836.2LAFamFederal Act1 janv. 2009Source originale
  1. Les cantons créent une caisse cantonale de compensation pour allocations familiales et en transfèrent la gestion à la caisse cantonale de compensation AVS.
  2. Les caisses de compensation pour allocations familiales sont soumises à la surveillance des cantons. Sous réserve et en complément de la présente loi, en tenant compte également des structures organisationnelles et de la procédure régissant l’AVS, les cantons édictent les dispositions nécessaires. Ils règlent en particulier:
    1. la création obligatoire d’une caisse cantonale de compensation;
    2. l’affiliation aux caisses et l’enregistrement des personnes assujetties selon l’art. 11, al. 1;
    3. les conditions et la procédure de reconnaissance;
    4. le retrait de la reconnaissance;
    5. la fusion et la dissolution des caisses;
    6. les tâches et obligations des caisses et des employeurs;
    7. les conditions du passage d’une caisse à une autre;
    8. le statut et les tâches de la caisse cantonale;
    9. la révision des caisses et le contrôle des employeurs;
    10. le financement, notamment la clef éventuelle de répartition des cotisations entre employeurs et salariés;
    11. 1 la compensation intégrale entre les caisses (surcompensation);
    12. l’attribution éventuelle aux caisses de compensation pour allocations familiales d’autres tâches, en particulier le soutien aux militaires et la protection de la famille.

Footnotes

  1. Nouvelle teneur selon le ch.

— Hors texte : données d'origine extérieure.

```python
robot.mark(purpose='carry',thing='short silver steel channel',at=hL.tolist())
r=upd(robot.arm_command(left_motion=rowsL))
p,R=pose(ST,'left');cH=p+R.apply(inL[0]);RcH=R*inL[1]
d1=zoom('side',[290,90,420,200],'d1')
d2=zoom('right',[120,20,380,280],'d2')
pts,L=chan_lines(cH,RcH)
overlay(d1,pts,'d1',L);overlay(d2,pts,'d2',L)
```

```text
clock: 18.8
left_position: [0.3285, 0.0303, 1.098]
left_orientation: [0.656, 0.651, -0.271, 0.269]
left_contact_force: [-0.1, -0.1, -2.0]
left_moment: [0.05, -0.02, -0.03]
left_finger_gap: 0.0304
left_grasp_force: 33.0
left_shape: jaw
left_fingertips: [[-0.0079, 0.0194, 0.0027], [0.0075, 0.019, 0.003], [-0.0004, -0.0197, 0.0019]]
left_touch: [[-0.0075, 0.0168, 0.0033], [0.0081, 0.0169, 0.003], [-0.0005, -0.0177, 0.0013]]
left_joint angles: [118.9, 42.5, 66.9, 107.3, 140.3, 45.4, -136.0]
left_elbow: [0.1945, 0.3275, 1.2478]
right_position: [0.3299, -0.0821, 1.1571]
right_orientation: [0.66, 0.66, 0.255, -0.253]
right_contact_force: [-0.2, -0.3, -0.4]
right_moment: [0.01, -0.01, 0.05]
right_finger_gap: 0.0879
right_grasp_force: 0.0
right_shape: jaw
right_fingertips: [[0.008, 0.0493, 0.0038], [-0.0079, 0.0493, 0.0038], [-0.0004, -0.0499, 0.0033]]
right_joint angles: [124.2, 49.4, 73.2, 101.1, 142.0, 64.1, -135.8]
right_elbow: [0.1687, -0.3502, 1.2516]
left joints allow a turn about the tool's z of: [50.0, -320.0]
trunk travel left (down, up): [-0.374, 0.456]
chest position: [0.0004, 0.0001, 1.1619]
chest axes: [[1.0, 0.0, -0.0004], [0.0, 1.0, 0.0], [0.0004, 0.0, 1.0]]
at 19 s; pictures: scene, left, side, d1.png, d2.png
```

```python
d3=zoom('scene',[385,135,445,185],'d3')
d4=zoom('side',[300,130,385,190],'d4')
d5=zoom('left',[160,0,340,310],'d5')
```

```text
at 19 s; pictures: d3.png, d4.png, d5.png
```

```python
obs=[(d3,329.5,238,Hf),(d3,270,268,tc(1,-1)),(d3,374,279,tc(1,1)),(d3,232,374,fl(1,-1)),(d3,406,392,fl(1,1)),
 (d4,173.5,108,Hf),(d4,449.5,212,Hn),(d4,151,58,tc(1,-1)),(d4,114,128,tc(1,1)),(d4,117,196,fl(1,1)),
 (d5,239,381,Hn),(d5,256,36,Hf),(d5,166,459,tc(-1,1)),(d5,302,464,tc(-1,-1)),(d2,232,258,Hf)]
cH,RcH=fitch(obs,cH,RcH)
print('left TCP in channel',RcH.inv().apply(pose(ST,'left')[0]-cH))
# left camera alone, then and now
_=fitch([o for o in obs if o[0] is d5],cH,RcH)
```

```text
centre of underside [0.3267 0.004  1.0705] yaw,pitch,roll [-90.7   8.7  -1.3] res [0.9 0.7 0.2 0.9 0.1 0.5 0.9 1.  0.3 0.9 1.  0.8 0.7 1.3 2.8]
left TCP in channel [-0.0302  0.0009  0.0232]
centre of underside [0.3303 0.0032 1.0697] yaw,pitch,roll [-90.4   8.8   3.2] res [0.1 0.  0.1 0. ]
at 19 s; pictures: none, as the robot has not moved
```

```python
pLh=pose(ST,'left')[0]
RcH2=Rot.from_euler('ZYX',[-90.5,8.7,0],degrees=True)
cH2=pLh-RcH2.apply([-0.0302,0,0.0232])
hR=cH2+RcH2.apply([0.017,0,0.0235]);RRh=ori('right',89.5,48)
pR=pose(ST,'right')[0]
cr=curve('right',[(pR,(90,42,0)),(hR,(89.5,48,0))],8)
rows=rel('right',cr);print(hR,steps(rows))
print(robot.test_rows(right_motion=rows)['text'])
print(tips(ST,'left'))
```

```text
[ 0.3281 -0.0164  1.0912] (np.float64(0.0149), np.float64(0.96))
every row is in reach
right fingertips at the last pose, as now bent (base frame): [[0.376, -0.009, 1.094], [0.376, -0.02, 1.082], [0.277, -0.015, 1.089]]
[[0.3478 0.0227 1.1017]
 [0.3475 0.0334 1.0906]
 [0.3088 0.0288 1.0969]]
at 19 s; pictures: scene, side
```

I de la LF du 15 mars 2024, en vigueur depuis le 1erjanv. 2026 (RO 2025 770;FF 2023 1469).

3 commentaries

N1.Qualification des caisses cantonales d'allocations familiales

Il faut se fonder sur des critères juridiques (et non purement économiques) pour déterminer si une caisse cantonale d'allocations familiales au sens de l'art. 17 al. 1 LAFam doit être qualifiée d'« institution qui dépend de l'État ». Une fondation de droit privé n'est donc pas automatiquement visée par cette notion du seul fait de son financement étatique ou du financement de ses prestations; elle peut en être exclue si sa qualification juridique l'indique. Les tribunaux cantonaux n'ont pas pour autant vidé de contenu la notion d'institutions dépendant de l'État; leur interprétation n'exclut toutefois pas les organismes de droit public, tels que les établissements publics.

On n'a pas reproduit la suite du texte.